How flexible your board is will determine your longboard’s ability to absorb shocks and it influences the stability of your ride. Keep in mind that you cannot have a highly flexible longboard if you intend to ride at high speeds. To make the right decision on your deck’s flexibility, check if it is rated as soft, soft/medium, medium/stiff, or stiff. Of course, soft will be the most shock absorbent and it’s the most ideal for cruising. Every other rating can be used for more than just that, a soft/medium will allow you to also experience some freestyling with your longboard, a medium/stiff will be right if you want to also try freeriding but a stiff board should be used for downhill.

Another important question is whether or not you want your longboard to have a kicktail. Some longboards have it included in the back while some don’t. Both of them are good for beginners so you don’t need to worry about making the wrong choice here. It is, however, good to keep in mind that having a kicktail is a great addition if you want to make faster turns and possibly learn some tricks while not having a kicktail makes your ride more stable, so choose this option if you’re a beginner and you’re worried about maintaining your balance.


Learn the hardware: Wheels, Bearings & Trucks

What are longboard trucks?

Trucks are that part of a longboard that allows them to turn and provide the axels for the wheels. The most popular trucks for a longboard are the kingpins, but one can also pick the standard kingpins. They’re a great option, especially for smaller longboard setups. They are normally 150mm wide for decks that are under 8.5" and about 180mm wide for decks that are above 8.5". For longboards, the latter is the most common. The axle has to be about the same width as your board.

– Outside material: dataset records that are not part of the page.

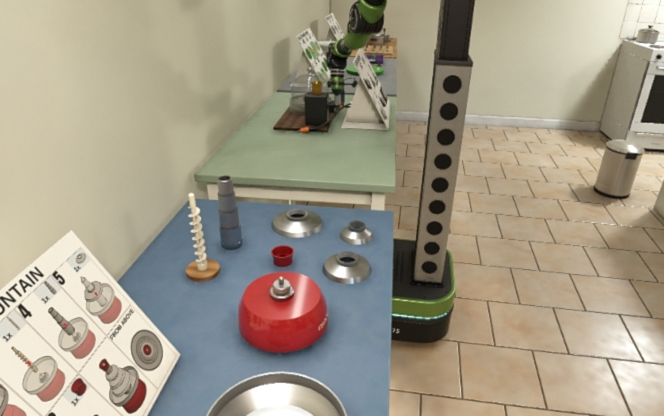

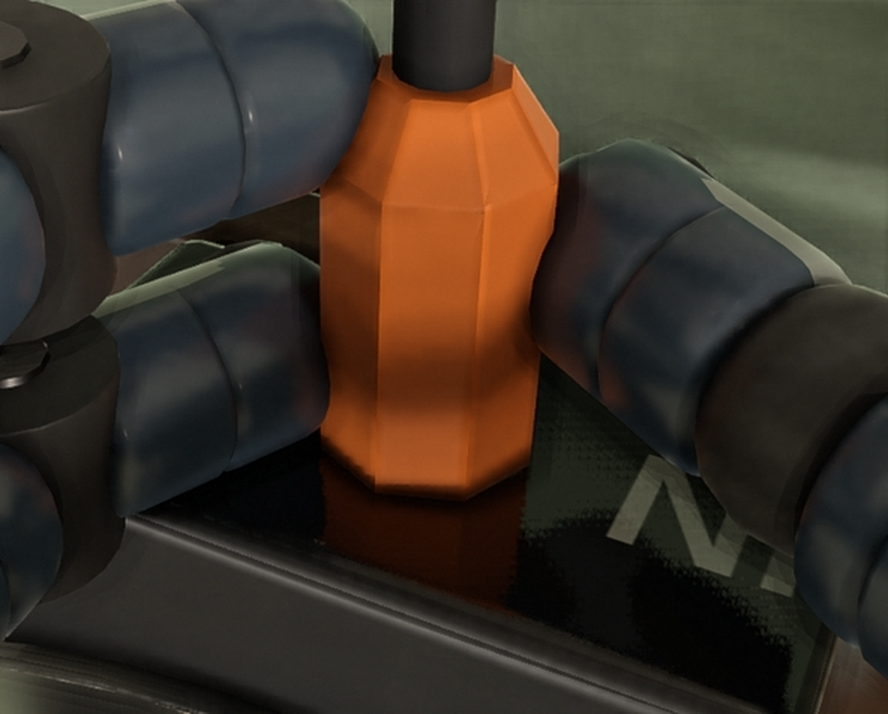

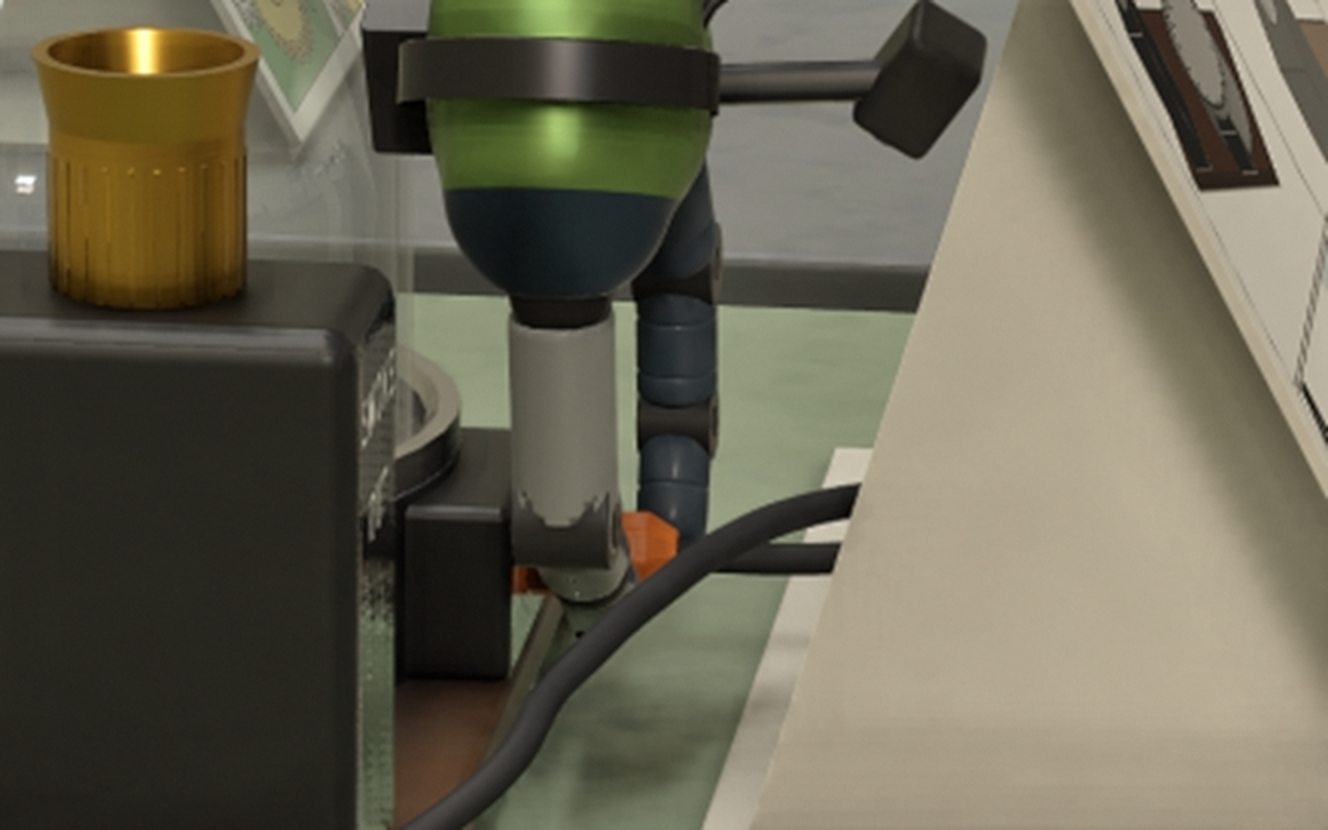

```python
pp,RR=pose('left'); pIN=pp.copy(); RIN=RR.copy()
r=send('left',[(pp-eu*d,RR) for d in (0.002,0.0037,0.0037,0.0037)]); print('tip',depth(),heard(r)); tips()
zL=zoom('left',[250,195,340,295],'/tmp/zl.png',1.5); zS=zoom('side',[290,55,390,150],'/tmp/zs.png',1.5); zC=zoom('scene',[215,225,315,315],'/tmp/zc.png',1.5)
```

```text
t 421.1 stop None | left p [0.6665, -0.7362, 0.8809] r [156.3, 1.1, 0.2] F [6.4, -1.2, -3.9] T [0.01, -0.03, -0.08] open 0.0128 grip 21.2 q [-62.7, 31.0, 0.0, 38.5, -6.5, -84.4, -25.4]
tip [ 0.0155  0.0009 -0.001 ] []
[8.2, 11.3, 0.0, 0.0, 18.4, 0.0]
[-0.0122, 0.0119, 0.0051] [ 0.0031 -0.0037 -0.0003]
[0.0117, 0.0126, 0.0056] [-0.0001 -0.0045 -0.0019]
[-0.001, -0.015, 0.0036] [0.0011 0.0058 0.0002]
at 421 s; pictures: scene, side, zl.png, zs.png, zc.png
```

Now it's time to choose the wheel size.

When choosing the wheel size, we’re basing the decision on the deck’s dimensions as with the trucks, but this time we need to pay attention to the length. The length will vary by the board but as a general factor, you will need to get your wheels based on the board size, the smaller the board, the smaller the wheels have to be. Take the following guideline into consideration when choosing your longboard:

  1. For a longboard length of 50", you will generally need wheels that are between the size of 75-100mm
  2. For a longboard length of 42", you will generally need wheels that are between the size of 65-75mm
  3. For a longboard length of 34", you will generally need wheels that are between the size of 60-65mm

When it comes to the durability of your wheels, the softer they are, the more shock-absorbent they are, and are made mainly for cruising. Harder wheels are made for freestyle and freeride and the hardest for downhill.

In terms of shape, a round lip provides a more predictable slide and a quick response while a square lip is for cruising, it has more grip and it’s good for straighter riding.

Bearings. The better the bearings are, the longer your wheels will roll with a single push. In this scenario, the best bearings are the ceramic ones as they are the most frictionless but they’re also more expensive. Normal bearings are also good but you have to keep an eye on them as they will have to be maintained, kept clean, and lubed.

It can be challenging to decide on the perfect longboard for your individual needs and aspirations when it comes to longboarding. We hope that now that you’ve been provided with a more comprehensive understanding of the pros and cons of various longboards, the selection process will become less intimidating and overwhelming. You can now confidently choose a board that aligns with both your short-term and long-term longboarding goals. It's important to note that while different longboards may be better suited for specific activities, such as downhill racing or cruising, most longboards are still able to provide a great riding experience for a wide range of uses. Now you are equipped to make an informed decision and embark on your longboarding journey with confidence.